Starke regionale Partnerschaften
Die Begrüßung der geladenen Gäste, Schirmherren und Aussteller übernahm einmal mehr Alina Marx, jüngste Mitarbeiterin im Messeteam Bamberg. In seiner Eröffnungsrede betonte Steffen Marx, Geschäftsführer der MTB Messeteam Bamberg GmbH, die Bedeutung regionaler Zusammenarbeit: „Ich bedanke mich bei der Stadt und dem Landkreis Bamberg für die Unterstützung und enge und gute Zusammenarbeit.“ Die Messe profitierte zusätzlich von der Unterstützung zahlreicher Medien und auch aus Politik und Verwaltung kam Rückenwind. Schirmherr Landrat Johann Kalb lobte die „nahtlose Zusammenarbeit“ und betonte: „Wie immer, wenn das Messeteam etwas anpackt, ist es ein Erfolg.“ Auch Schirmherr Jonas Glüsenkamp, zweiter Bürgermeister und Personalreferent der Stadt Bamberg, ergänzte: „Schon vom Parkplatz aus, war die volle Messehalle zu sehen.

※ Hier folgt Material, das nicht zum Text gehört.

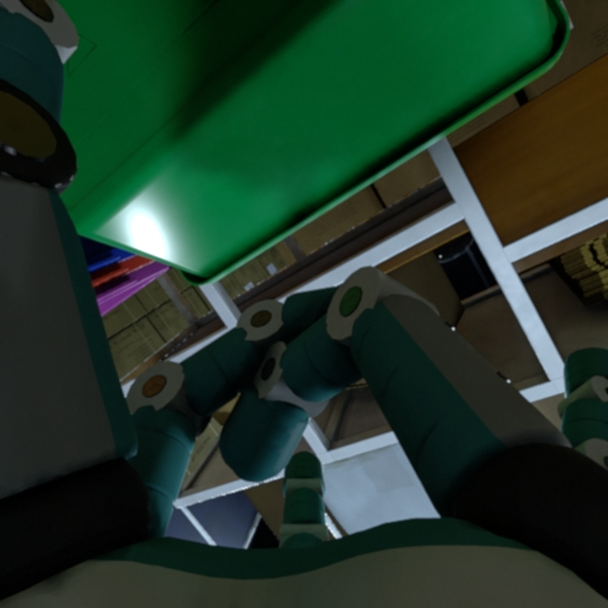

Die Messe tut der Region gut und bietet den Unternehmen der Region sowie der Stadt Bamberg eine Riesenchance.“ Außerdem hob er die Vielfalt der Aussteller und die Bedeutung der Veranstaltung für die Messestadt Bamberg hervor. „Bereits nach wenigen Stunden waren die Hallen gut gefüllt und es entstanden viele intensive und produktive Gespräche.“
Zufriedene Aussteller
Aussteller und Besucher zeigten sich durchweg begeistert: Unternehmen freuten sich über die Möglichkeit, qualifizierte Kandidaten direkt kennenzulernen und betonten, dass sich die Besucher besonders engagiert zeigten. Die Besucher vor Ort schätzten die Gelegenheit, mehrere Arbeitgeber an einem Ort zu treffen und direkt in Kontakt mit Personalverantwortlichen zu treten. Isabell Brendel aus dem Personalmanagement der Fränkischen Rohrwerke betonte, dass sie bereits „einige spezialisierte Fachkräfte kennenlernen konnte“. Zudem hätten sich „mehrere Facharbeiter für eine Bewerbung interessiert“. Robin Volk von Volk Coaching zeigte sich besonders von der Organisation und Durchführung überzeugt: „Das Team hat sich um jedes Problem sofort gekümmert.“ Außerdem hob er die Bedeutung des Vortragsprogramms hervor: „Die Vorträge waren definitiv eine gute Ergänzung zur Messe. Danach konnten wir mit einigen Interessierten am Stand tolle und intensive Gespräche führen.“
Auch Florian Probst von Bamberg Service zog ein positives Fazit: „In Summe gab es viele interessante Gespräche, und wir freuen uns darauf, unser Bewerberportal in den nächsten Tagen genau zu beobachten.“
Cicero Mensah von der Lupp Facility Management GmbH ergänzte: „Das Networking hier auf der Messe mit den anderen Ausstellern gefällt mir sehr gut.“ Zudem freute er sich über die „vielfältigen und qualitativ hochwertigen Gespräche“. Arnd Schleuter, operativer Standortleiter von Simon Hegele, resümierte nach drei Stunden: „Wenn die Messe jetzt beendet wäre, hätte es sich bereits gelohnt.“ Weiter führte er aus: „Wir konnten in kurzer Zeit viele wirkliche Interessenten treffen und zu allen Bereichen Gespräche mit hoher Qualität führen. Außerdem haben wir in nur drei Stunden Bewerber für komplexe Stellen gesprochen, für die wir sonst vermutlich drei Monate gebraucht hätten.“
Vorträge
Ein Highlight der Messe war das vielseitige Vortragsprogramm im MGO-Vortragsforum. Neben spannenden Einblicken in verschiedene Berufsbilder standen Themen wie Karriereplanung, Weiterbildung und die Zukunft des Arbeitsmarkts im Mittelpunkt. Zahlreiche Besucher nutzten die Gelegenheit, sich gezielt zu informieren und wertvolle Impulse für ihre berufliche Entwicklung mitzunehmen.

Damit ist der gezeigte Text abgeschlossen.